Who is this Mother who lived in a shoe? What is the shoe? Who are the many children? Mother Nature, friends, living in the universe around us, which is called a shoe in this tale because it is the outward vehicle in which Mother Nature works; just so does the shoe protect the foot and clothe it and carry the body along to other scenes and views. This is evolution expressed under the metaphor of a shoe. Do you know that an ancient name for body was "bearer," or "carrier" or "vehicle"? In other legends of this type the word 'shoe' is not used, but the carrier or bearer or body is spoken of as a garment or a veil or a mist, or something like that; but the idea is essentially the same.
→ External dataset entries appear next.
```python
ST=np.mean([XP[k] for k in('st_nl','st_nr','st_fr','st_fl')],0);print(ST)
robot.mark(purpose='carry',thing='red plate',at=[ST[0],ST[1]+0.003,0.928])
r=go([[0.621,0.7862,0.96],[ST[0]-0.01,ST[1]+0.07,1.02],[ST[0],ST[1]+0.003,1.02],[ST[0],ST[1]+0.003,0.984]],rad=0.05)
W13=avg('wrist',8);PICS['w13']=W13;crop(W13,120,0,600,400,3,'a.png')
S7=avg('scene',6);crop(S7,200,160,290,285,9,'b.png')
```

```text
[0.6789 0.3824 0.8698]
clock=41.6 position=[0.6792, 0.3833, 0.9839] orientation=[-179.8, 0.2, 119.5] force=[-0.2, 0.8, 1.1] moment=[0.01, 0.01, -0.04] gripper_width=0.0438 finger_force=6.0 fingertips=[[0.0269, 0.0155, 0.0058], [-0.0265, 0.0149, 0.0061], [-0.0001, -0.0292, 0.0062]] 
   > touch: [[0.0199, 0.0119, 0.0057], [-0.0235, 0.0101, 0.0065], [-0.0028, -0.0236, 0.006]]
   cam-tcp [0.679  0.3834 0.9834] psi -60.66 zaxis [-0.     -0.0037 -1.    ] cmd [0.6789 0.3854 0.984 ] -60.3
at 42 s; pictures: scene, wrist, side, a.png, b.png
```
You could not readily tell a child in philosophical and religious terminology, with words an inch or two long, the great truths of nature. Its mind has not been sophisticated enough to misunderstand nature after that manner. It would not understand the language you are talking to it. But you can teach it precisely the same truths of nature by figures of speech, by metaphors, by tales, and the things thus taught will remain in the mind.

The child will think about them, it will remember them, it will remember the doggerel; but something of far greater value than this remains: its consciousness has been awakened by the intuitive working of the spiritual purpose inside the meaning of these metaphors, tales, stories, etc., if they are indeed true fairy tales.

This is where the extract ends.